Сто двадцать пять лет назад родился Николай Гумилев

Убийство

В августе 1921 года шайке захвативших Россию разбойников понадобилось пустить кровушку. ЧК придумала и разоблачила контрреволюционный заговор, нареченный по имени «руководителя» «таганцевским». Тех, кого назначили заговорщиками, арестовали, осудили и пустили в расход. Так — «посредине странствия земного» — был убит поэт Николай Гумилев.

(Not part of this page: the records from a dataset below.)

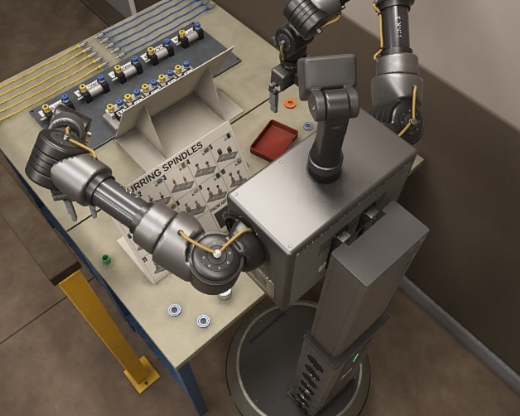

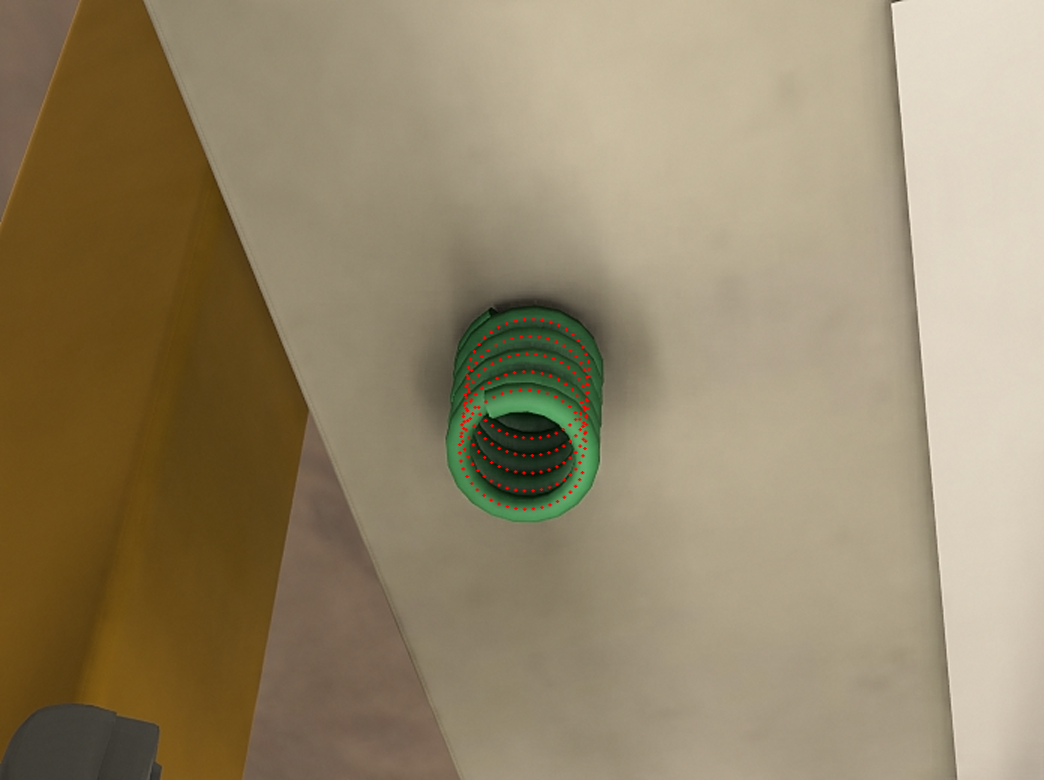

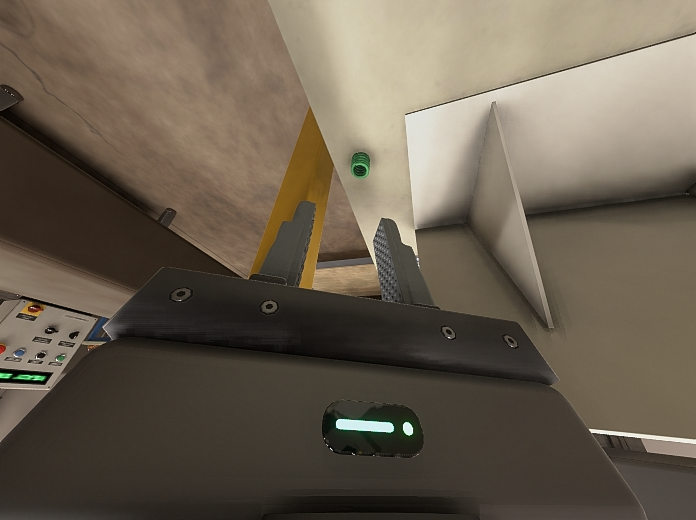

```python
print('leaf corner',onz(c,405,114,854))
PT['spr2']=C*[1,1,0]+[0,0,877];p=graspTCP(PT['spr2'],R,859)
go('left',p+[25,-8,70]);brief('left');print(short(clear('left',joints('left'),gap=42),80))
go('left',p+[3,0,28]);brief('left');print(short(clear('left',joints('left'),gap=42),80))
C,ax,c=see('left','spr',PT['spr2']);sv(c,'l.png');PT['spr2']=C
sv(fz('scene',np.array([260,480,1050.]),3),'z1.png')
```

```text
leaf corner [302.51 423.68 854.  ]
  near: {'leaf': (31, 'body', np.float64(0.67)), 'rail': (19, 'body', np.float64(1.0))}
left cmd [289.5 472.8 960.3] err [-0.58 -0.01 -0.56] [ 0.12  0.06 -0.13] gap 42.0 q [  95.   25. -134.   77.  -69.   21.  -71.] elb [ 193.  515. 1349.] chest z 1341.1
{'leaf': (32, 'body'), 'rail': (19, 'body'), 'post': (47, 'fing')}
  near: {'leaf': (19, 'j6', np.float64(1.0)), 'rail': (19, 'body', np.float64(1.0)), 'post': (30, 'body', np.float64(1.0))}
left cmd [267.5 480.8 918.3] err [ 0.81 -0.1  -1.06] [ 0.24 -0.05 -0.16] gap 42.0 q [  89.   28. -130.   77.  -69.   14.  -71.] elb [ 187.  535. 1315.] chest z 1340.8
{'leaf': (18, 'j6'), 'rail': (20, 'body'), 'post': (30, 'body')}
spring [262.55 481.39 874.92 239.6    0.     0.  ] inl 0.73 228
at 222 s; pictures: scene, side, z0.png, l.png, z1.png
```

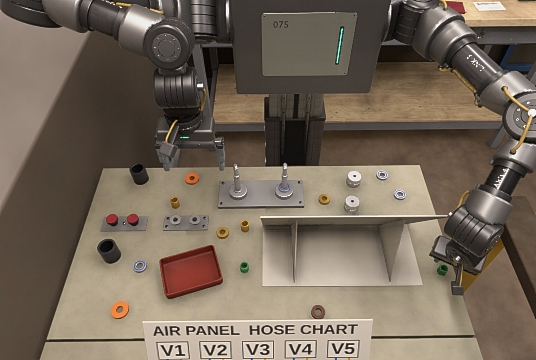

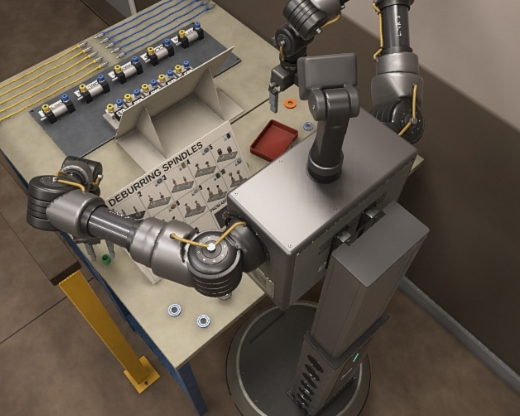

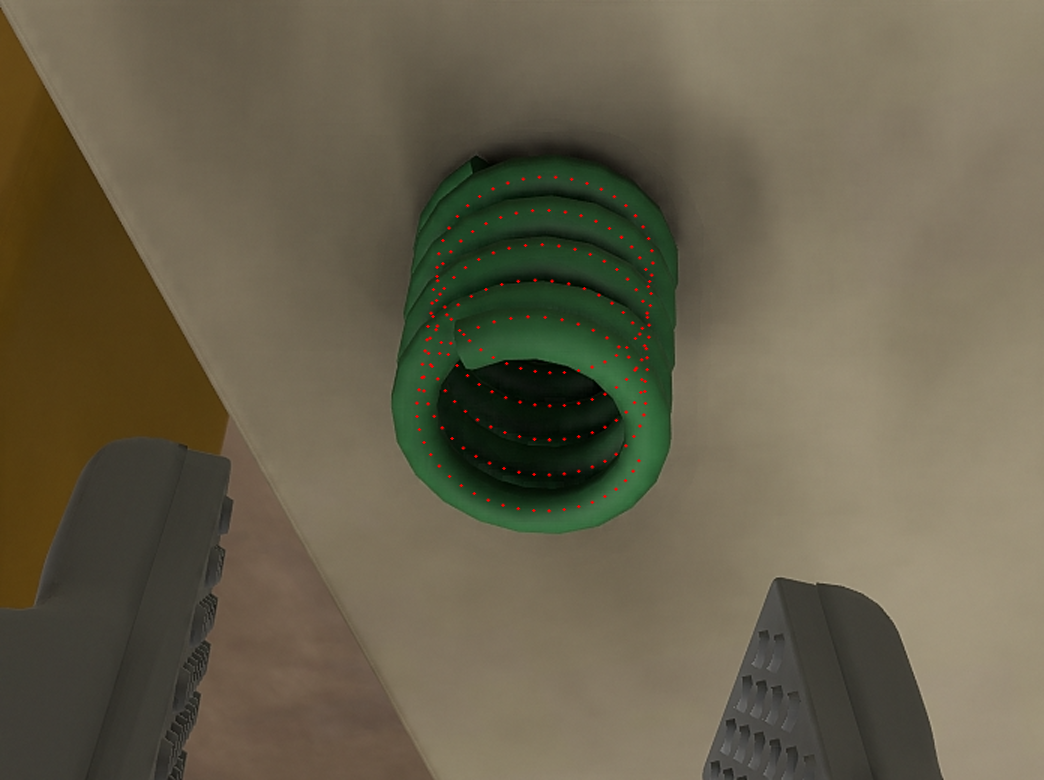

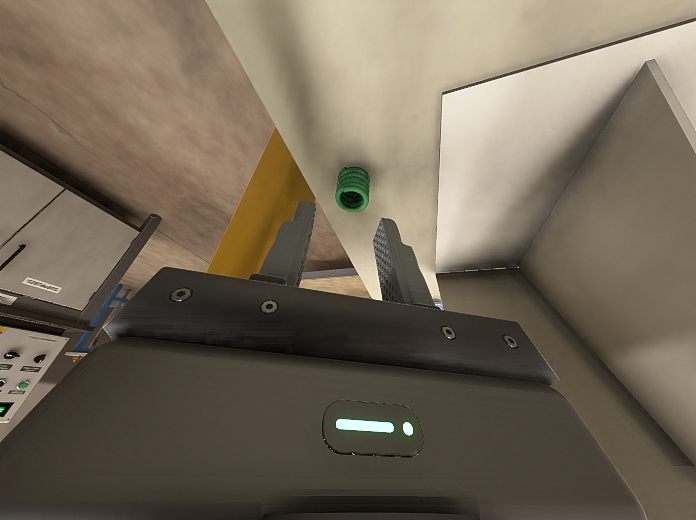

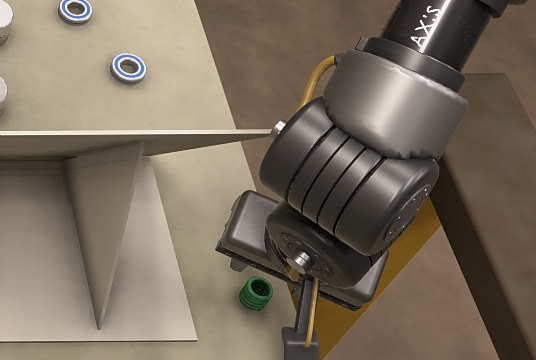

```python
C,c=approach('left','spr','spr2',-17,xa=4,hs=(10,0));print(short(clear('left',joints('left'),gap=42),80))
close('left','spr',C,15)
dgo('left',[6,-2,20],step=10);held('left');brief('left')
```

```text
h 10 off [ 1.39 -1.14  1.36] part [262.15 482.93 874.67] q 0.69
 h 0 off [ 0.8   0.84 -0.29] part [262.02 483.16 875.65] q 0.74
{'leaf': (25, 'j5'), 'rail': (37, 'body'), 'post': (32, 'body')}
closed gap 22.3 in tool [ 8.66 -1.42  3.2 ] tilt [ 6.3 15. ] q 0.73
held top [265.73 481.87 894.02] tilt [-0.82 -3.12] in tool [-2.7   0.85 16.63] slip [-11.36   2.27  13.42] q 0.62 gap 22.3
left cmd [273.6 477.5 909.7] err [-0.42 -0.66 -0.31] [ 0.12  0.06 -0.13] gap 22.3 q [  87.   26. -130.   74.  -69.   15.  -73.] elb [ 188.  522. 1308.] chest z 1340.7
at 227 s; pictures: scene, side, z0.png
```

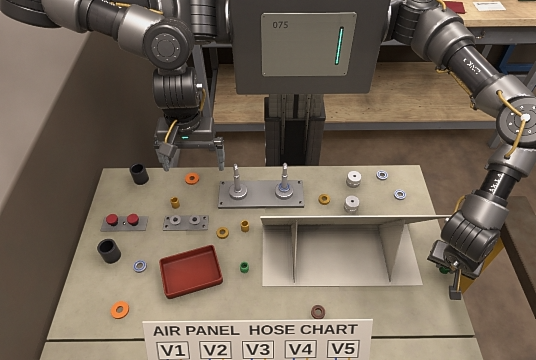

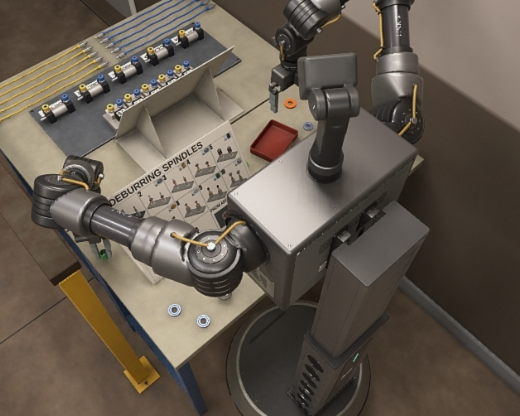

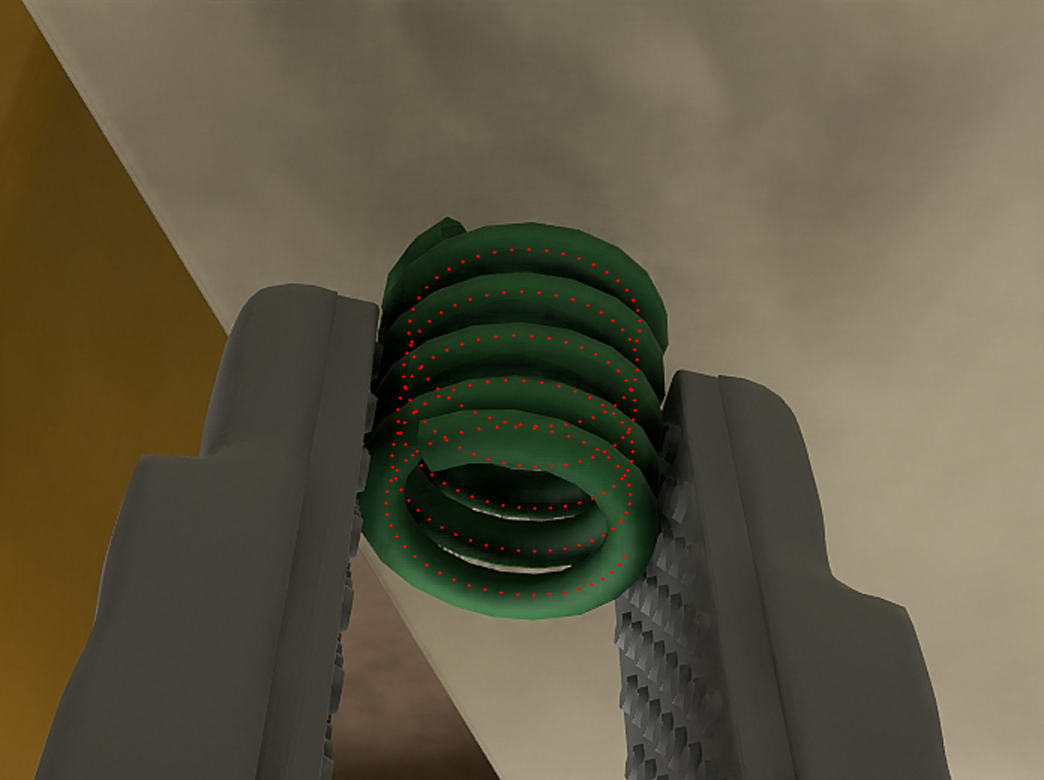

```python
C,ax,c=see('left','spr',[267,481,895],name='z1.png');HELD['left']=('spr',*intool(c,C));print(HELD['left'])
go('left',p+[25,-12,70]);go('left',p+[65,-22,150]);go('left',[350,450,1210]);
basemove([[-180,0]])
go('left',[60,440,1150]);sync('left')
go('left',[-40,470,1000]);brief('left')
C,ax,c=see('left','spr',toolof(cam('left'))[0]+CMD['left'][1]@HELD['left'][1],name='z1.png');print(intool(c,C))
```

Втянули его в провокаторскую игру или взяли без каких-либо оснований  — проблема для историков большевистских бесчинств. Борцом с каннибальской властью бывший офицер не был — иначе не вернулся бы он в мае 1918 года из Европы в Петроград, не провел бы там все годы Гражданской войны, сотрудничая в дозволенных большевиками изданиях, служа переводами просвещению народа, энергично воспитывая молодых стихотворцев и неуклонно отстаивая свое первенство в литературном сообществе.

Он, как и прежде, грезил о наступлении новых времен, когда власть над миром, перейдет к поэтам — наследникам древних вохвов и магов. Он чаял чудесных метаморфоз: Сердце будет пламенем палимо / Вплоть до дня, когда взойдут, ясны, / Стены Нового Иерусалима / На полях моей родной страны. Он по-мальчишески радовался: Много их, сильных, злых и веселых, / Убивавших слонов и людей <...> Верных нашей планете, / Сильной, веселой и злой, / Возят мои книги в седельной сумке, / Читают их в пальмовой роще, / Забывают на тонущем корабле.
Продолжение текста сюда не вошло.